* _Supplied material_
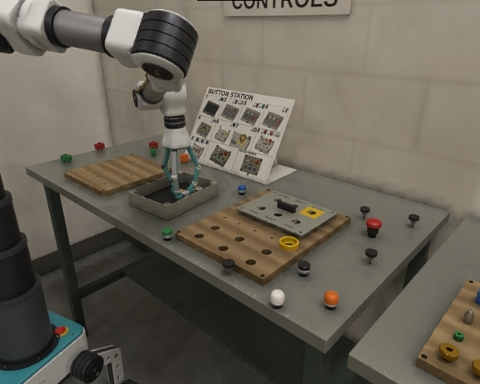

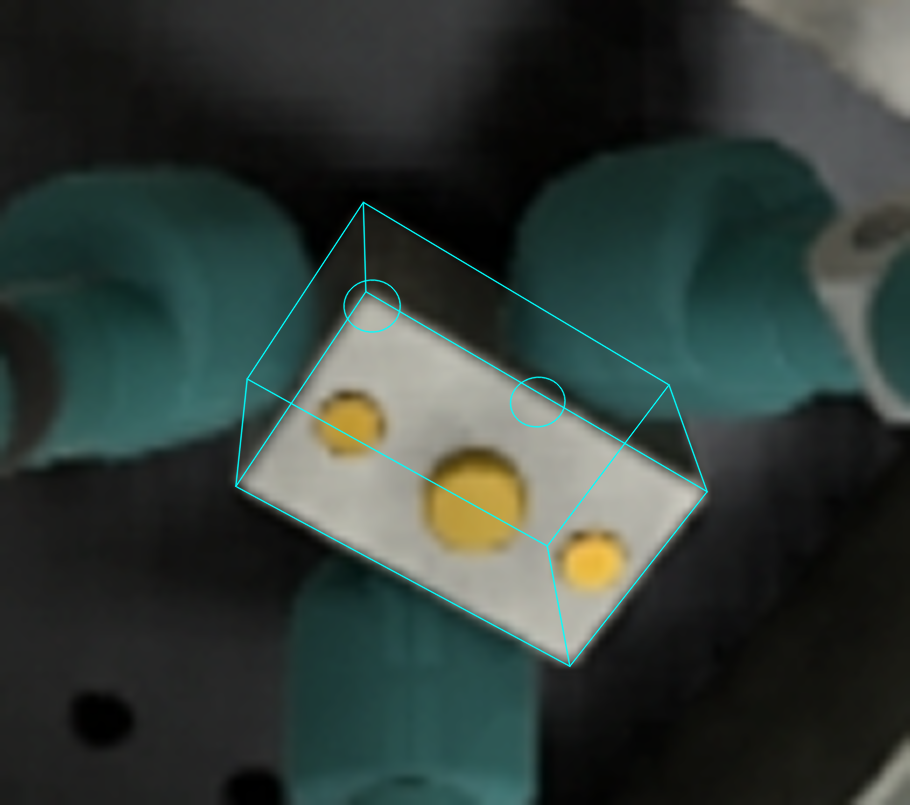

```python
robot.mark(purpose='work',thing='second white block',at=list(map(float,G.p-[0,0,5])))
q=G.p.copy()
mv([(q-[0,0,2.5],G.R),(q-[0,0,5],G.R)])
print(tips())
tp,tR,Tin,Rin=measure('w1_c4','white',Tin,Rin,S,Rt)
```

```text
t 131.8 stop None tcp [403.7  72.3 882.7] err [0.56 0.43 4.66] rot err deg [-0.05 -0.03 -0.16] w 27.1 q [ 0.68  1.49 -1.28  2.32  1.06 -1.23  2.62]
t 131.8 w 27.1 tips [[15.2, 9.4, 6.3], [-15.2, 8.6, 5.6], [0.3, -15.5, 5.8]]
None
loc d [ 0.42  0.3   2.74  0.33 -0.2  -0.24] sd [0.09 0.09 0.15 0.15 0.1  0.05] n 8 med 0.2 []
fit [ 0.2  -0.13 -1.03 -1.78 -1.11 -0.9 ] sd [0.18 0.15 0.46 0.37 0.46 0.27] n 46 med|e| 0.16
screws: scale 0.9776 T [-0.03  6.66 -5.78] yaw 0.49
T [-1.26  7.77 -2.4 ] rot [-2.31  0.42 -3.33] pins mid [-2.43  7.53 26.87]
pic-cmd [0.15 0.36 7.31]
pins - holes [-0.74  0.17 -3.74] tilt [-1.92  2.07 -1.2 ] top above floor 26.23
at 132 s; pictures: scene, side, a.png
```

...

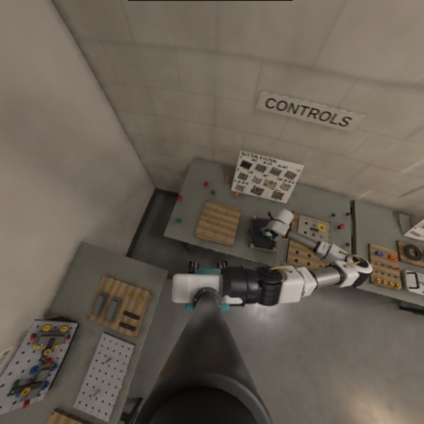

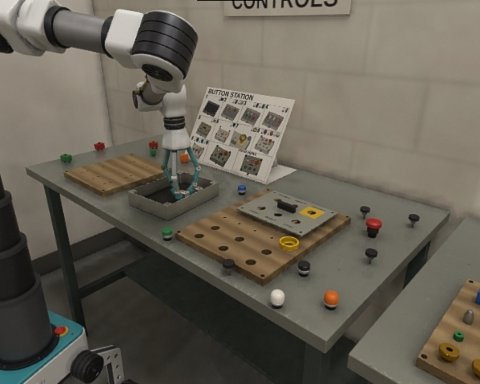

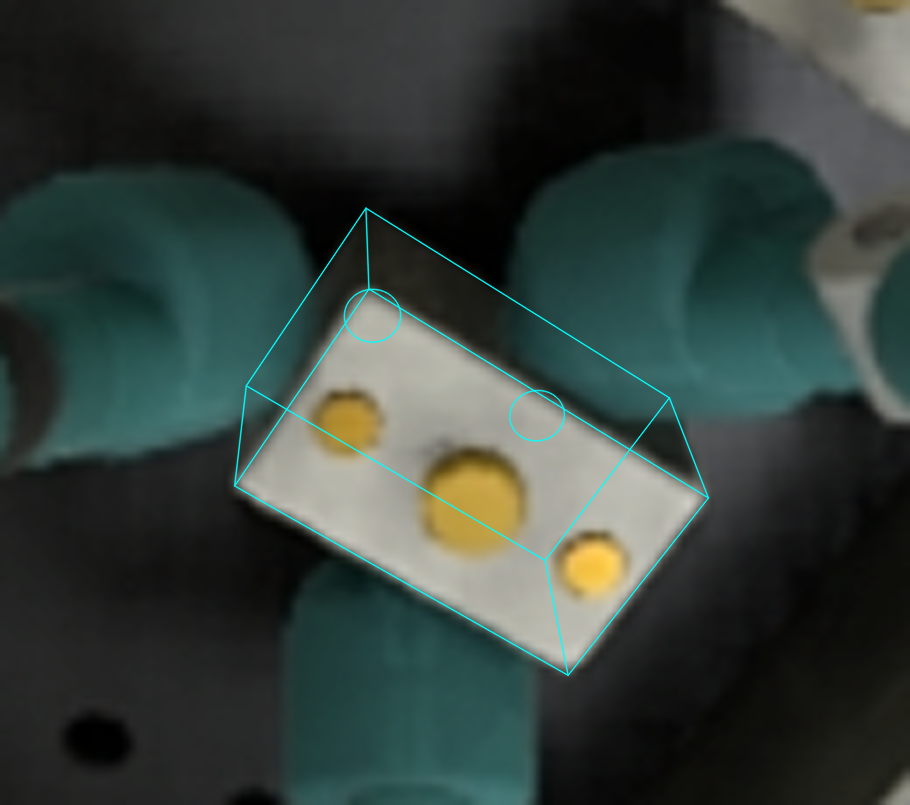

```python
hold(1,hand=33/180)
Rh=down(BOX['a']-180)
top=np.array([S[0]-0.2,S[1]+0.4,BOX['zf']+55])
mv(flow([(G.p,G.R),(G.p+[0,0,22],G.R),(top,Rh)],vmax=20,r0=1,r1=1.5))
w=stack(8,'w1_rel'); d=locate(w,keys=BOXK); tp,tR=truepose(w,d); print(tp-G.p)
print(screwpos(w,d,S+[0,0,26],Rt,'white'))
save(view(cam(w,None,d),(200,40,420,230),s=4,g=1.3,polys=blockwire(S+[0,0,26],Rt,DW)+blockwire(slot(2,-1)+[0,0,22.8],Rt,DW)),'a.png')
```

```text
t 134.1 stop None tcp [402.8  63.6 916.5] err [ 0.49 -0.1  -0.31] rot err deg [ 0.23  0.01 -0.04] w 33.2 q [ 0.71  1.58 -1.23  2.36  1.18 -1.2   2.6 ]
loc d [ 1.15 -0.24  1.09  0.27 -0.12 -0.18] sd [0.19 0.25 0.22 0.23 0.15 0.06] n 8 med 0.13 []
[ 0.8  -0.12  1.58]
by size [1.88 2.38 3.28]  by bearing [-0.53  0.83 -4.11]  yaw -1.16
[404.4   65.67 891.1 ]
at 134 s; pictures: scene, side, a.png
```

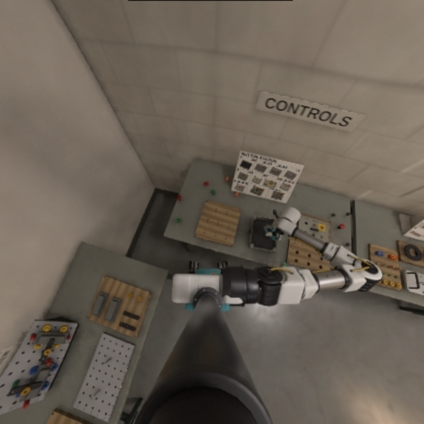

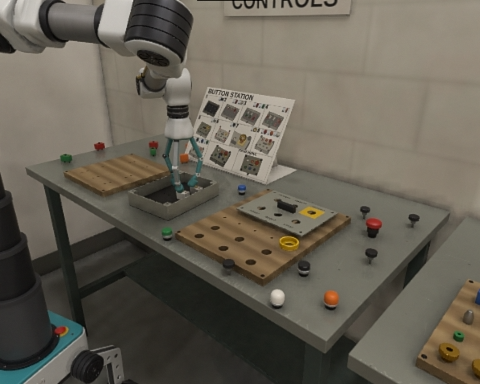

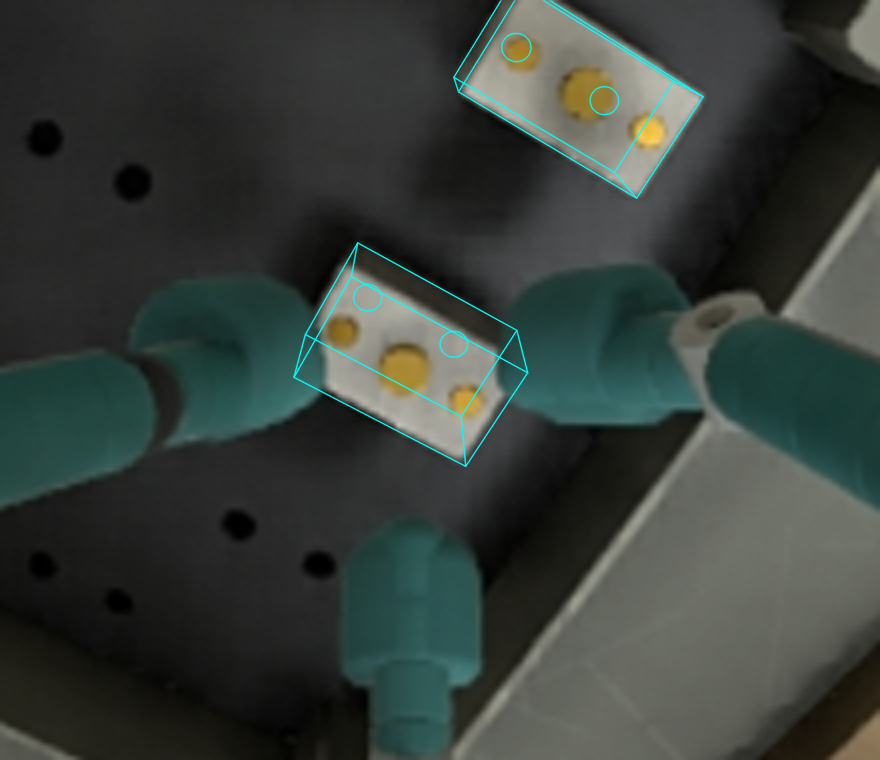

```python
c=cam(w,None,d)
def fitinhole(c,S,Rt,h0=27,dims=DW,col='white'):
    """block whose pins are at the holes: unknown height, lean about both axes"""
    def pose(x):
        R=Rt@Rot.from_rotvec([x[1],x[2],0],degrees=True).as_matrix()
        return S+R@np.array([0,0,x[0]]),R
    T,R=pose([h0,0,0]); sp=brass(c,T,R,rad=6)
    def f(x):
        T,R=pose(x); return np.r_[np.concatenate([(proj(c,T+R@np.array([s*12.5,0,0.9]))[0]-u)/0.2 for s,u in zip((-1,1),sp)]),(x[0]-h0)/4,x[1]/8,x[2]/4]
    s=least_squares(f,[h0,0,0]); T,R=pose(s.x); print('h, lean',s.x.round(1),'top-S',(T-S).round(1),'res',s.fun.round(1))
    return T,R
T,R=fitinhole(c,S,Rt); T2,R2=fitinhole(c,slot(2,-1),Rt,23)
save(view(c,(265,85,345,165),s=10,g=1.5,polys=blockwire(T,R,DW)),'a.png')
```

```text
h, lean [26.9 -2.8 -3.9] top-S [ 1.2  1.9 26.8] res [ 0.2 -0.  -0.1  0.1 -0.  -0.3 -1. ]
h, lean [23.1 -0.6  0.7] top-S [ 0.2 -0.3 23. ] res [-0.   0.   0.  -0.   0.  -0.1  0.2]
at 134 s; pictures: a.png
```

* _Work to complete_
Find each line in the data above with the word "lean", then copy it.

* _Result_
    """block whose pins are at the holes: unknown height, lean about both axes"""
    s=least_squares(f,[h0,0,0]); T,R=pose(s.x); print('h, lean',s.x.round(1),'top-S',(T-S).round(1),'res',s.fun.round(1))
h, lean [26.9 -2.8 -3.9] top-S [ 1.2  1.9 26.8] res [ 0.2 -0.  -0.1  0.1 -0.  -0.3 -1. ]
h, lean [23.1 -0.6  0.7] top-S [ 0.2 -0.3 23. ] res [-0.   0.   0.  -0.   0.  -0.1  0.2]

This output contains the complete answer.